In a statement, Dr Martin said: "People all over the world are shocked. How do we explain that our modern society can somehow be held to ransom in successive gun attacks by individuals or small groups filed with hatred?"

Books of Condolence will open at the Pro-Cathedral "for those who wish to express their grief and outrage", he added.

Sydney Harbour Bridge was just one of a number of sites around the world lit up in rainbow colours as hundreds gathered for a vigil for the victims.
              
Sydney Town Hall was also swathed in pink light as Sydneysiders lit candles, listened to speeches and paid tribute to those killed in the worst mass shooting in recent US history.

Thousands of people gathered at the birthplace in New York of the gay rights movement last night to honor the Orlando victims, demand tolerance and call for tighter gun control.

The crowd packed the street outside The Stonewall Inn in Greenwich Village carrying rainbow pride flags and posters saying "We Stand With Orlando" as a number of LGBT activists addressed the rally.

Speakers called for US-wide tolerance of gay, lesbian and transgender rights, a ban on assault weapons, tougher background checks for those who purchase guns and stinging rebuke of Islamophobia in the US.

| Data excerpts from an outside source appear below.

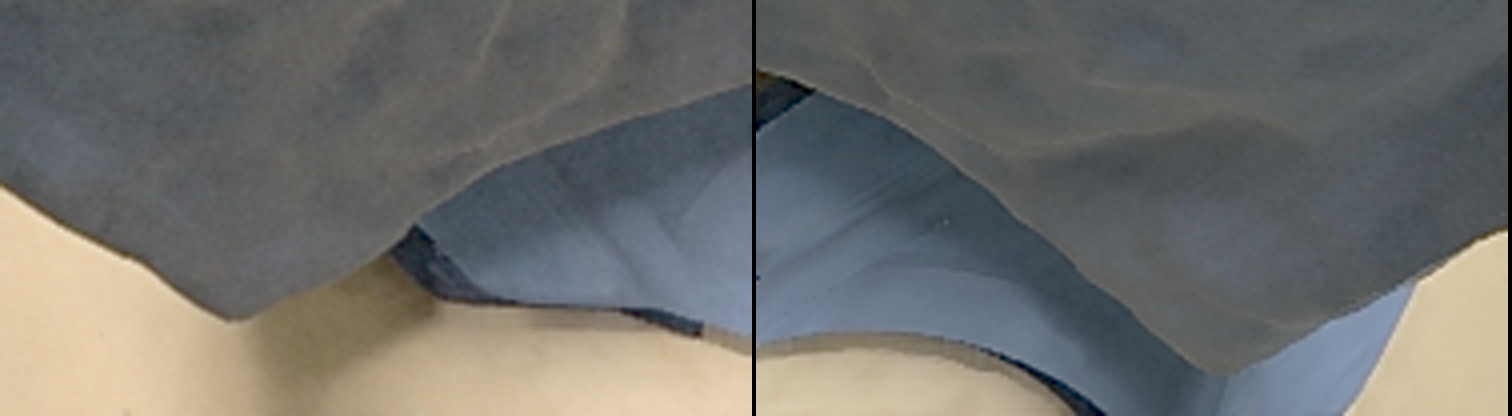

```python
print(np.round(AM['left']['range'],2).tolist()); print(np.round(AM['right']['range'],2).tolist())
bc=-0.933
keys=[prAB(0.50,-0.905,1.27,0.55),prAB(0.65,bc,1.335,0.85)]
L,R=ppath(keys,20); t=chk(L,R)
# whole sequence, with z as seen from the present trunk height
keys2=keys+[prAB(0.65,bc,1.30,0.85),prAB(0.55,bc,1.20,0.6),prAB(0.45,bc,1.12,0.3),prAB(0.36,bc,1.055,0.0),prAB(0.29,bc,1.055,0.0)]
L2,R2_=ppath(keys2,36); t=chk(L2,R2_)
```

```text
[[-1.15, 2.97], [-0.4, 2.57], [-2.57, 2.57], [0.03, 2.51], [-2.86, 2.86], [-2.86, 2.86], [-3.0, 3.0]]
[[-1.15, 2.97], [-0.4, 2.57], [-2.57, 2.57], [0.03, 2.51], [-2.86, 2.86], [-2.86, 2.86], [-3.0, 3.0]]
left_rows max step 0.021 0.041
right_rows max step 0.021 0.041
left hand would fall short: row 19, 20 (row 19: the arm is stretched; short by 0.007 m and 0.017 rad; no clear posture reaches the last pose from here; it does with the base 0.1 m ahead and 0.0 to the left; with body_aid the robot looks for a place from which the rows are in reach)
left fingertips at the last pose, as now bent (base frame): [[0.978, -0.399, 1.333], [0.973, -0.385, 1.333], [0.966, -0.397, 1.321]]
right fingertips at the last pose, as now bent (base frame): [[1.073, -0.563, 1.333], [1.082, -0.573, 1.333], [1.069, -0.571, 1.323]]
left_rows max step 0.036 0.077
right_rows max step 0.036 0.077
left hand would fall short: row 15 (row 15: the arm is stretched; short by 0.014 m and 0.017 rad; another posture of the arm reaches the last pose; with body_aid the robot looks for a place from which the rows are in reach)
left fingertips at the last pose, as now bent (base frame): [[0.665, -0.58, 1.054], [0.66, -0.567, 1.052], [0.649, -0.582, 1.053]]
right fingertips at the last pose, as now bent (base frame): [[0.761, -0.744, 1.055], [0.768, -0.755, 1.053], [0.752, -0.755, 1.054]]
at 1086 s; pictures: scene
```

Leaders of the gathering, organised by the LGBT community, read out the names and ages of the 49 people who were killed.

"When thousands of people come together in love, in support, it is a renunciation of hatred," said Mayor Bill de Blasio, paying tribute to the dead, who included a nursing school student from Brooklyn. 

The Stonewall Inn considers itself the birthplace of the modern gay rights movement where members of the gay community rose up against harassment from police officers on 28 June 1969.

At the time, police raided gay bars when it was illegal to serve gay people alcohol or for gays to dance with each other, the Inn said.